The question I have, though, is why the CAW gave up so easily. Remember, this is a local that removed four of its own executive members when going into bargaining. There’s clearly a divide between the membership and the executive. So, this one may not be over yet — or, possibly, the union doesn’t have the appetite for a protracted fight. We’ll have to see; I don’t believe there’s been a ratification vote as yet. But there is, as yet, no guarantee that the government won’t legislate an end to the strike; should that happen, we’ll have to see if the bill is as extreme as in the Canada Post action.

When it comes to the Canada Post strike plus lockout (getting very tired of headline writers who don’t understand that the two terms are not synonymous), it’s not at all clear to me that the government has lived up to its constitutional obligations. The full text of the bill is here. Most of it is standard attempts to load the dice in the employer’s favour — the arbitrator has to consider Canada Post’s long-term viability, the arbitrator is confined to certifying either the union’s or the employer’s last best offer, so far, so legal in Canada. Cagey arbitrators can get around some of these provisions, too — long-term viability, for example — but last best offer is a really mean way of sending things to arbitration.

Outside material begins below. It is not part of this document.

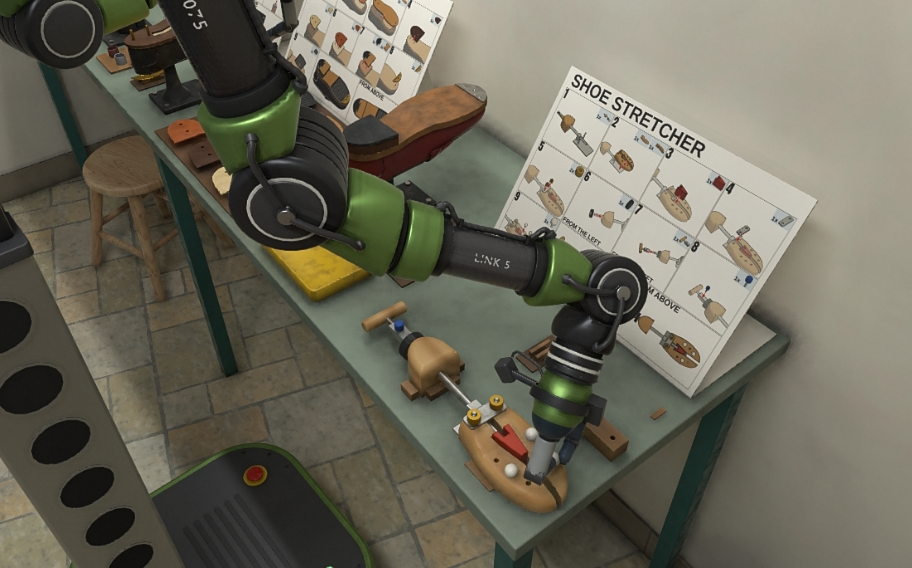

The part that surprised me, though, is Section 15:

15. The new collective agreement is deemed to provide for the following increases to salaries:
(a) effective February 1, 2011, salaries in effect as of January 31, 2011 are increased by 1.75%;
(b) effective February 1, 2012, salaries in effect as of January 31, 2012 are increased by 1.5%;
(c) effective February 1, 2013, salaries in effect as of January 31, 2013 are increased by 2%; and
(d) effective February 1, 2014, salaries in effect as of January 31, 2014 are increased by 2%.

Either the government is gambling that CUPW won’t take them to court — or, possibly, gambling that they can stack the court in time and well enough to reverse or limit Health Services — or they have really shitty lawyers drafting their bills. (Or, I suppose, they didn’t bother to check the constitutionality of this. Harper’s arrogant enough; I would have thought the Ministry of Labour had some competent bureaucrats vetting these things, though.) As far as I can tell, this does amount to “substantial interference” in the collective bargaining process. A key issue in workplace bargaining is wages. The government’s bill not only legislates wages, but does so at levels that are well under either the union’s last offer or Canada Post’s. Section 13 (3) seems to eliminate even the arbitrator’s power to change the salaries. Once this bill becomes law, then no one, save the Supreme Court, could change that contract term.

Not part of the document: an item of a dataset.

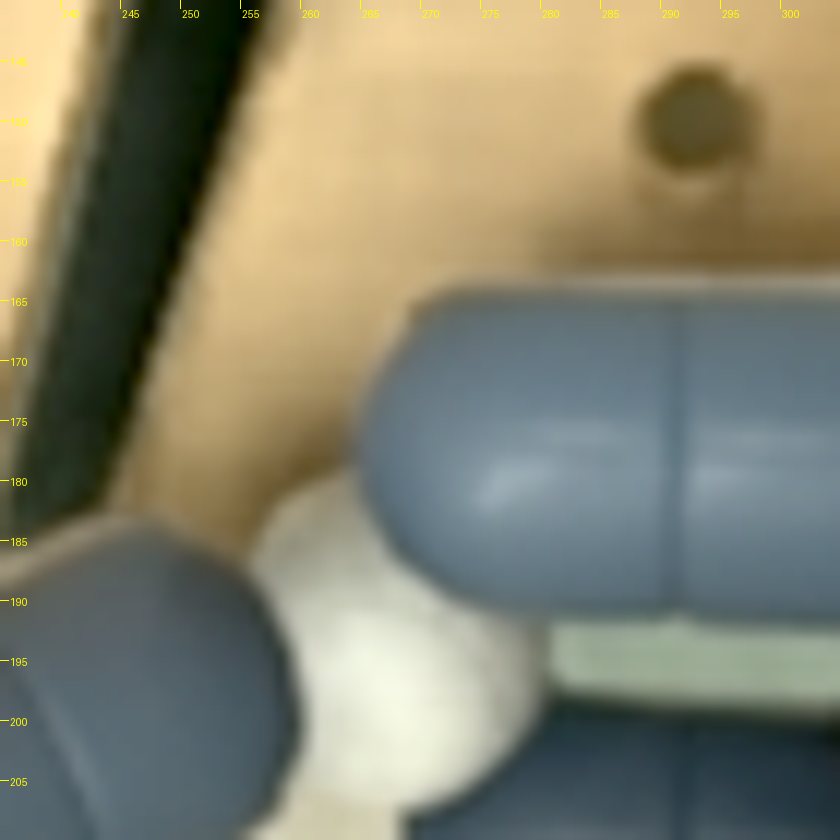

The only possible justification I can see the government offering here is a section 1 justification under the Charter — that the infringement of the right to bargain collectively is a reasonable limit prescribed by law as can be demonstrably justified in a free and democratic society. But this takes us back to the liberty arguments, and the aspects of international law which are universally in favour of a right to collectively bargain, to unionize, and to strike.

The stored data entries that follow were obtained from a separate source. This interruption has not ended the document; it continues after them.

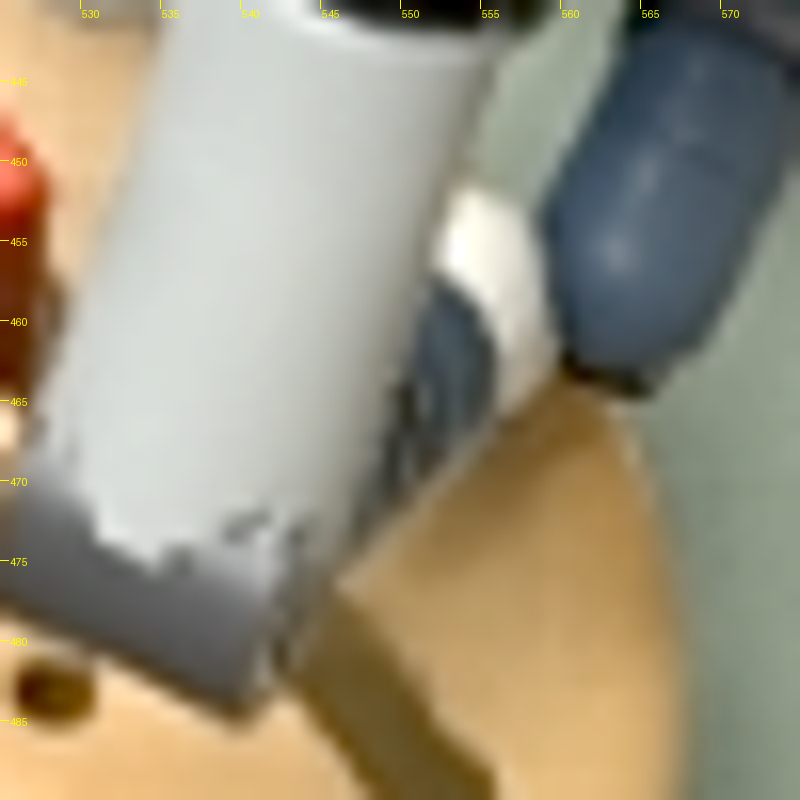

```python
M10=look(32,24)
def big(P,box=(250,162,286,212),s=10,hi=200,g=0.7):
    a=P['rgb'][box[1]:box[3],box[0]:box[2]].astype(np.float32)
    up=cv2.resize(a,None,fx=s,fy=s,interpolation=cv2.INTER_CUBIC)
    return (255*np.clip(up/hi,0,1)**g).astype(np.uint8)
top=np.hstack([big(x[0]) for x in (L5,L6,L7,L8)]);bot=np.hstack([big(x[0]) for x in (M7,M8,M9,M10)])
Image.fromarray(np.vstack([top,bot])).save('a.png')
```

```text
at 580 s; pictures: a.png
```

If CUPW chooses to fight this legislation in court, the government could be on its way to an long-lasting and colossal error that will have significant impact on labour relations in this country. Health Services was decided because the Gordon Campbell government in BC massively overreached — it launched an all-out war on labour in the province (a general strike was being discussed as a possibility at one point), went too far, and got the Supreme Court to limit the power of governments to intervene in labour disputes. Harper may be the next right-winger to go too far, and force the Court to limit the power of governments even further.